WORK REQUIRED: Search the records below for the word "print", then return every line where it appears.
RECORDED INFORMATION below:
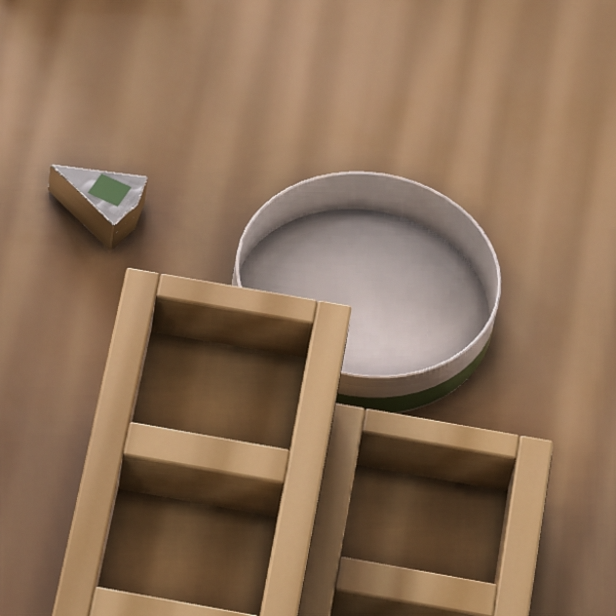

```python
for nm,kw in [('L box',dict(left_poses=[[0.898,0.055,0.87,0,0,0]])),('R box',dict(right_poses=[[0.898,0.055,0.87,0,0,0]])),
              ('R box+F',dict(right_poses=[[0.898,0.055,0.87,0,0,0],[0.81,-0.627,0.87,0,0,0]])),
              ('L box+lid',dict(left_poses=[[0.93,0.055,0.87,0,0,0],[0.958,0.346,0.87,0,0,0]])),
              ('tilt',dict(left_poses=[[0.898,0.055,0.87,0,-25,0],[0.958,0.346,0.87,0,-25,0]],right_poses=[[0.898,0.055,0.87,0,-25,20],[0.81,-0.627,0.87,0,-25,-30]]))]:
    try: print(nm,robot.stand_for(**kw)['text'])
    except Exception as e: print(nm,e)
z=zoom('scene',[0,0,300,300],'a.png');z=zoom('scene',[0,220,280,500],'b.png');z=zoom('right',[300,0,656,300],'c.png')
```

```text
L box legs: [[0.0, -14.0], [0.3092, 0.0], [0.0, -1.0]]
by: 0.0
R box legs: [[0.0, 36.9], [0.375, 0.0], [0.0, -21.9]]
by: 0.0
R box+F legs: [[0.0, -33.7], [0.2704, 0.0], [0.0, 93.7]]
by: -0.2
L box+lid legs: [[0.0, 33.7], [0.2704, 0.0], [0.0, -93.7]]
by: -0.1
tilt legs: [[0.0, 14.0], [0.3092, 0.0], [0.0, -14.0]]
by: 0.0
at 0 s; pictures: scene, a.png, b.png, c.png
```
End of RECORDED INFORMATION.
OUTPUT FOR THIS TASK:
    try: print(nm,robot.stand_for(**kw)['text'])
    except Exception as e: print(nm,e)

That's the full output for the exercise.